An early signal from the federal court system would agree with Sandefur's interpretation. A judge last month issued a preliminary injunction against the Florida law, citing the First Amendment. Republican Gov. Ron DeSantis is appealing the decision while he charges onward with the legislation's implementation.

In previous years, the right has been on the direct opposite side of that fight, like when conservatives correctly argued against forcing a baker to whip up a cake for a gay wedding ceremony to which he morally objected. Now they want you to bake that cake.

They are not the only faction to make an about-face in the COVID-19 era. "In fact, far from compromising civil liberties, vaccine mandates actually further civil liberties," write David Cole and Daniel Mach of the American Civil Liberties Union (ACLU) in The New York Times. "They protect the most vulnerable among us, including people with disabilities and fragile immune systems, children too young to be vaccinated and communities of color hit hard by the disease."

It's true that vaccines offer a great deal of protection from infection, hospitalizations, and deaths. The breakthrough case rate post-vaccination sits below 1 percent, while fatal encounters hover around 0 percent. You are more likely to get struck by lightning than get a fatal case of COVID-19 after receiving the vaccine.

But the efficacy of the drug does not explain why a police-enforced mandate to put a vaccine into everyone's bodies enhances civil liberties. That's particularly relevant when considering the refusal to get vaccinated almost always hurts the refuser, save a few tragic cases.
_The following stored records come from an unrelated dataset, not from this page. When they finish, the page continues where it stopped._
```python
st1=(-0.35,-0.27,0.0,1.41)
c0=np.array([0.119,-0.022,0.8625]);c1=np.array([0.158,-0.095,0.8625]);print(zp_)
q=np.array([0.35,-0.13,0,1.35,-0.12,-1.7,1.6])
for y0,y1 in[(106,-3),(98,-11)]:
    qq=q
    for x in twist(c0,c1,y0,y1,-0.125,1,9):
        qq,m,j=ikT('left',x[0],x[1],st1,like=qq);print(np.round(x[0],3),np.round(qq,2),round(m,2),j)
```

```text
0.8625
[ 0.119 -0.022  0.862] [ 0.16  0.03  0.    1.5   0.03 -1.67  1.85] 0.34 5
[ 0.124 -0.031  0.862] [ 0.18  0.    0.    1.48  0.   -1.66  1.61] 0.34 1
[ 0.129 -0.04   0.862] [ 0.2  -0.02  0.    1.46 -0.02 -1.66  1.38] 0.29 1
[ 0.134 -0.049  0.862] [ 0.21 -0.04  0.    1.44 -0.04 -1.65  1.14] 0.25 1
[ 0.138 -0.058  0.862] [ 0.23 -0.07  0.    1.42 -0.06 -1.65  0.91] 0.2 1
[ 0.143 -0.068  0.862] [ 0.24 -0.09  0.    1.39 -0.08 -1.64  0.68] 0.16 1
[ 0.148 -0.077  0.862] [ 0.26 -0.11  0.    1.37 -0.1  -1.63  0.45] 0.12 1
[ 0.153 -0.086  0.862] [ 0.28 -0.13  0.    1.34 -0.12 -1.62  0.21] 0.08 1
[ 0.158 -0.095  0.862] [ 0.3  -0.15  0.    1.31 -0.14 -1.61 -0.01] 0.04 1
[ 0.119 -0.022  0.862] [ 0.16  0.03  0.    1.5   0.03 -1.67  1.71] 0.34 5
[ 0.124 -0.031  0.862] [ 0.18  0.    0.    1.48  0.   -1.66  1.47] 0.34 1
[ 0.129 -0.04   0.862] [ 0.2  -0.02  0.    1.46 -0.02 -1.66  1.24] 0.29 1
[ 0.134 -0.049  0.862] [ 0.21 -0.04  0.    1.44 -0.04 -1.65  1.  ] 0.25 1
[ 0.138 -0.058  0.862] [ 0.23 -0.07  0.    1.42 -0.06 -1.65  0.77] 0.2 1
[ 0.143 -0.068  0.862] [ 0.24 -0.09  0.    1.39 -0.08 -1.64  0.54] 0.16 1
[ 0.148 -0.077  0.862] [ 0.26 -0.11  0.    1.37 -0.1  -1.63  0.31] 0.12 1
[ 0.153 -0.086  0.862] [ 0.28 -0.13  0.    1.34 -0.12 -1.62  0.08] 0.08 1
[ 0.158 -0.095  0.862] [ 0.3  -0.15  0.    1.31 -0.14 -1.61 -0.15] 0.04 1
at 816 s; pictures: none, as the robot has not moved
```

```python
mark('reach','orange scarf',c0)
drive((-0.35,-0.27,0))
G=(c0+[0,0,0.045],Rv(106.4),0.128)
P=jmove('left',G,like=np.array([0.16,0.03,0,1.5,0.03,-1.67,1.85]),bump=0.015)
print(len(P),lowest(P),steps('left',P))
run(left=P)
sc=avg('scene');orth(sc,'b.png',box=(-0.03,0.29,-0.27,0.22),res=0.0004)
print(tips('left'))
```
But haven't we always required vaccinations? "Schools, health care facilities, the U.S. military and many other institutions have long required vaccination for contagious diseases like mumps and measles that pose far less risk than the coronavirus does today," add Cole and Mach. That's true: Mandating vaccines for schoolchildren strikes me as sensible, as they don't have agency, and are forced by law to attend public school with other children who don't have agency. And employers—including the government—also have the right to mandate vaccinations and to set the terms their employees must abide by. If employees don't like them, they can find work elsewhere.

Yet government as the employer is different than government as the monopoly on power. After all, Cole and Mach are not talking about just government employees, they are talking about everyone, everywhere. The pair from the ACLU concludes that "restaurants and bars, workplaces and businesses open to the public" should be subject to vaccine mandates. This takes choice away from private firms and private individuals.

And so we have two extreme arguments crowding out more amicable solutions by pretending as if free association has never existed. Some restaurants require jackets and ties, most require shirts and shoes. Now, many will require vaccinations. Some Republicans seem to have lost sight of that principle. The ACLU, meanwhile, now believes that government should have intimate control over the bodies of the governed, which is not a position it's ever held and one that is deeply inconsistent with its work on other issues, such as the drug war and reproductive rights.

Just remember that there is a third position, even if the loudest voices in the room aren't raising it.